Mass electronic surveillance doesn't work, warns Open University security lecturer

David Cameron's plan to make all internet communications readable slammed by IT security specialist

Mass, unrestricted internet surveillance does not work and may even be counter-productive, claims a researcher at the Open University.

His claims echo those made by David Davis MP to Computing before Christmas that the security services don't lack for information, whether electronic or intelligence gathered on the ground. Rather, their problem is that they have too much information and are unable to prioritise.

"Surveillance of the entire population, the vast majority of whom are innocent, leads to the diversion of limited intelligence resources in pursuit of huge numbers of false leads. Terrorists are comparatively rare, so finding one is a needle in a haystack problem. You don't make it easier by throwing more needlel-ess hay on the stack," wrote Ray Corrigan, a senior lecturer in mathematics, computing and technology at the Open University, in this week's New Scientist.

Corrigan was writing in response to Prime Minister David Cameron's call for all encrypted communications to have official backdoors so that they can be read by government agencies at any time. The idea is that any communication involving encryption would have the decryption key lodged with a trusted third party of some description, that government agencies could tap at any time in order to read those communications.

Cameron also plans to reintroduce the Communications Data Bill, which has already been rejected twice - including by Cameron himself when he was leader of the opposition. Cameron was blasted as ignorant and ill-informed in response to his calls for encryption to be weakened.

"Cameron seems to believe terrorist attacks can be prevented if only mass surveillance, by the UK's intelligence-gathering centre GCHQ and the US National Security Agency, reaches the degree of perfection portrayed in his favourite TV dramas, where computers magically pinpoint the bad guys. Computers don't work this way in real life and neither does mass surveillance," continued Corrigan.

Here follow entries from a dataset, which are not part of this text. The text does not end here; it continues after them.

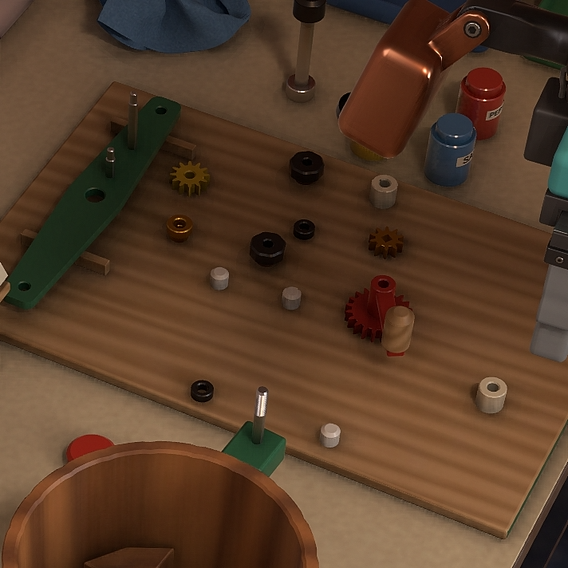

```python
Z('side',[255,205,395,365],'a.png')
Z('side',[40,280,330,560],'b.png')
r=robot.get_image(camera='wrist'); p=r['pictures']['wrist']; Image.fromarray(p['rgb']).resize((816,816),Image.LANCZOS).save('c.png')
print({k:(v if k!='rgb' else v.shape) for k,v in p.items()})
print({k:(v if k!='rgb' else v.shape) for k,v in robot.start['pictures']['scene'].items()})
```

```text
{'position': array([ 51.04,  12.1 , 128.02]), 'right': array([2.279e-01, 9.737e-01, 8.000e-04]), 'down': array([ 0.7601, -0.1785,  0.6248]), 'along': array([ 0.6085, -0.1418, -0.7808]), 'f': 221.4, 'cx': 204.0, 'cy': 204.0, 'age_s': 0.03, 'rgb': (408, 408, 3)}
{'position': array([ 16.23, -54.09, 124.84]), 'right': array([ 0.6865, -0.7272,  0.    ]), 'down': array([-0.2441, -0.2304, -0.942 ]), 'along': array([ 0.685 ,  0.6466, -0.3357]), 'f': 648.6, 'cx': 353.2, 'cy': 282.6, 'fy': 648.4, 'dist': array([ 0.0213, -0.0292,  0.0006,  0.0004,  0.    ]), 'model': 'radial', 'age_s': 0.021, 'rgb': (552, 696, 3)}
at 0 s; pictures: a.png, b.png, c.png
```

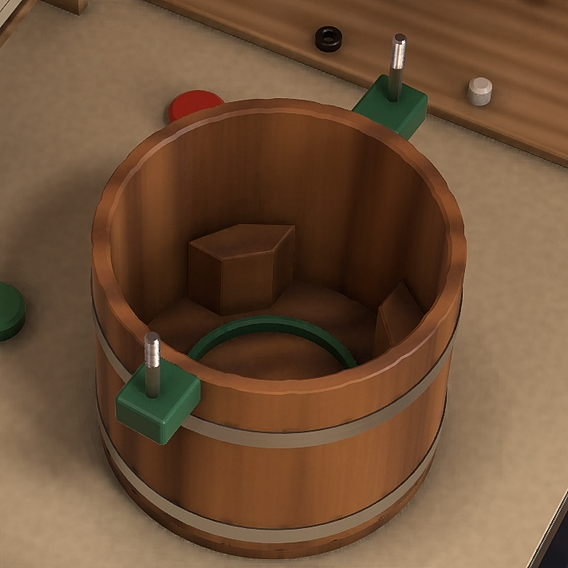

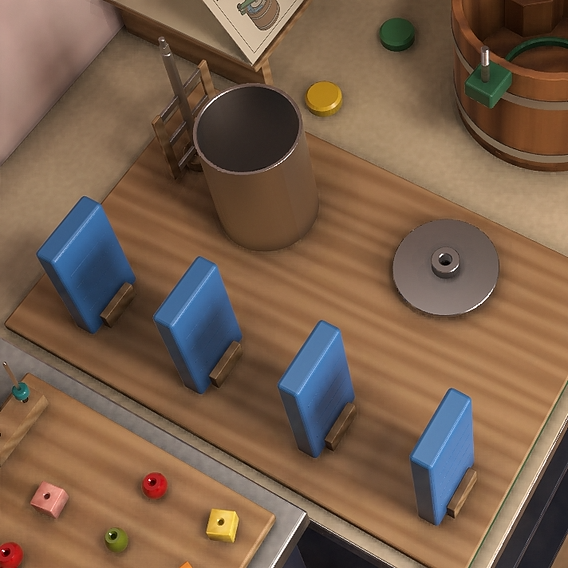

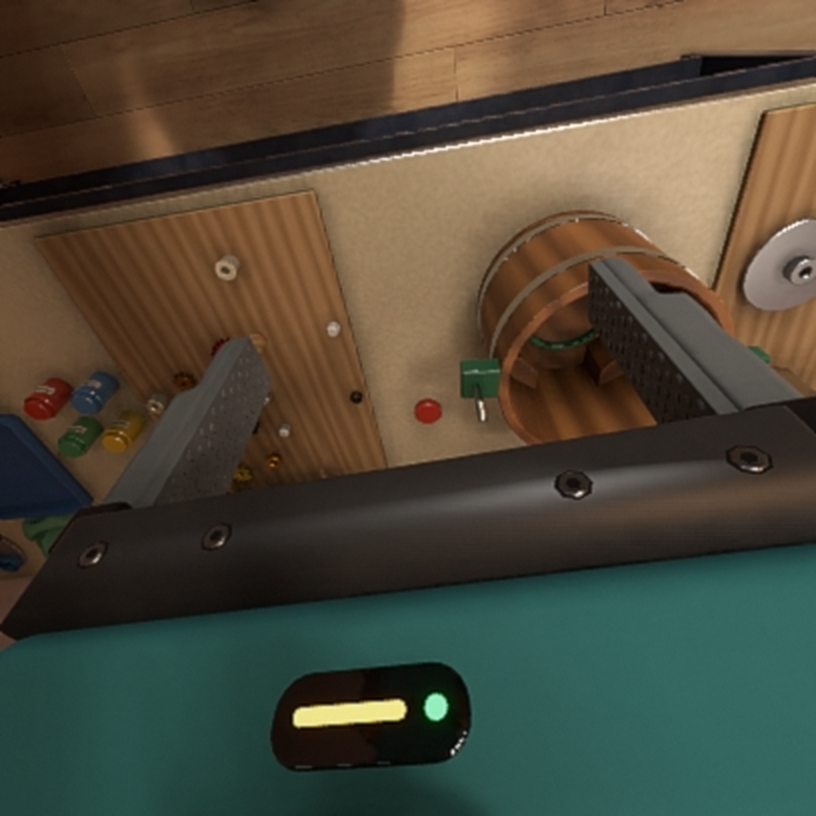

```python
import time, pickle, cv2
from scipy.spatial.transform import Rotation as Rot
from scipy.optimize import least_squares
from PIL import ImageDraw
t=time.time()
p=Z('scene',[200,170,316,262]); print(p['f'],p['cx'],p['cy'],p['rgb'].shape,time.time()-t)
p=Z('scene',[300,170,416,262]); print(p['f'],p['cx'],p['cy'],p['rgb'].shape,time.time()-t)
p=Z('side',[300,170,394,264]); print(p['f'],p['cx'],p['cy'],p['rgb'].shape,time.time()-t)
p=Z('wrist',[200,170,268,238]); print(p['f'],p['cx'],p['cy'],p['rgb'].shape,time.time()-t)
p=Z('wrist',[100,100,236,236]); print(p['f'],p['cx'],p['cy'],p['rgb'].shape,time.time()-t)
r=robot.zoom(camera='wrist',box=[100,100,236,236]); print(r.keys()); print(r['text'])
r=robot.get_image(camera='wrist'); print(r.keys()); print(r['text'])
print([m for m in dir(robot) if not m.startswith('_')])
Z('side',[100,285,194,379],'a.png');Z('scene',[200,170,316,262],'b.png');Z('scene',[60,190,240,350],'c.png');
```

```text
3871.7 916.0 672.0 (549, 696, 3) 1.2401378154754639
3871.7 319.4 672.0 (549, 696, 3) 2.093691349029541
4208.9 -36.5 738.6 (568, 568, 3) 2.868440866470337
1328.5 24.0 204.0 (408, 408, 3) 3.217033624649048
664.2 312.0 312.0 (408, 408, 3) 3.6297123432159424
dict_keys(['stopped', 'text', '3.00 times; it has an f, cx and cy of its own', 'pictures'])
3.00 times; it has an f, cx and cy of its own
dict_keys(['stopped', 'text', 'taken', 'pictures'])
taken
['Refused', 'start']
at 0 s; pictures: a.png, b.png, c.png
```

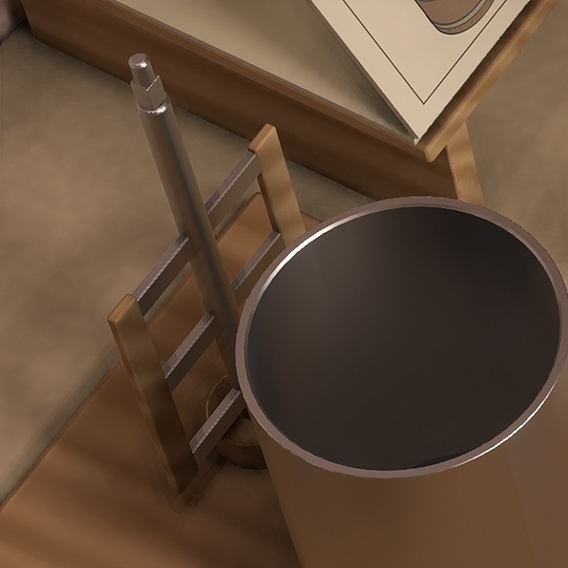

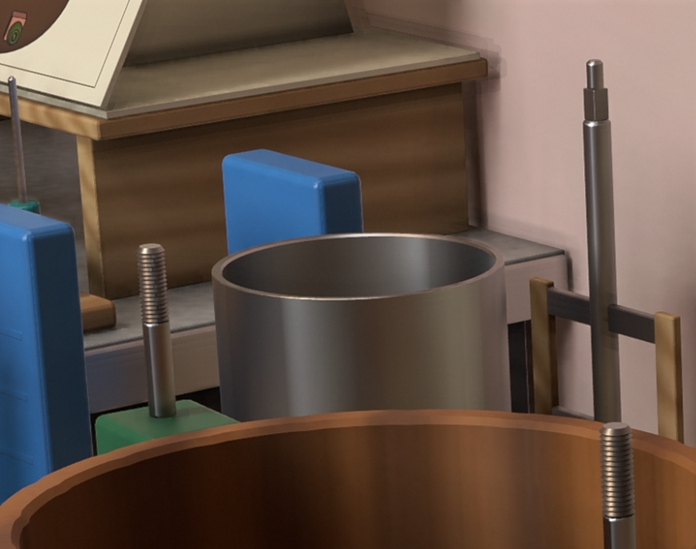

"Brothers Said and Cherif Kouachi and Amedy Coulibaly, who murdered 17 people, were known to the French security services and considered a serious threat. France has blanket electronic surveillance. It didn't avert what happened."

The French authorities had stopped keeping track of the Islamist terrorists who struck in France last week because they judged that they were not such a major threat.

"The French authorities lost track of these extremists long enough for them to carry out their murderous acts. You cannot fix any of this by treating the entire population as suspects and then engaging in suspicion-less, blanket collection and processing of personal data...

"Surveillance of the entire population, the vast majority of whom are innocent, leads to the diversion of limited intelligence resources in pursuit of huge numbers of false leads. Terrorists are comparatively rare, so finding one is a needle in a haystack problem. You don't make it easier by throwing more needle-less hay on the stack," warned Corrigan.

He concluded: "It is statistically impossible for total population surveillance to be an effective tool for catching terrorists. Even if your magic terrorist-catching machine has a false positive rate of 1-in-1000 - and no security technology comes anywhere near this - every time you asked it for suspects in the UK it would flag 60,000 innocent people...

"Mass surveillance makes the job of the security services more difficult and the rest of us less secure.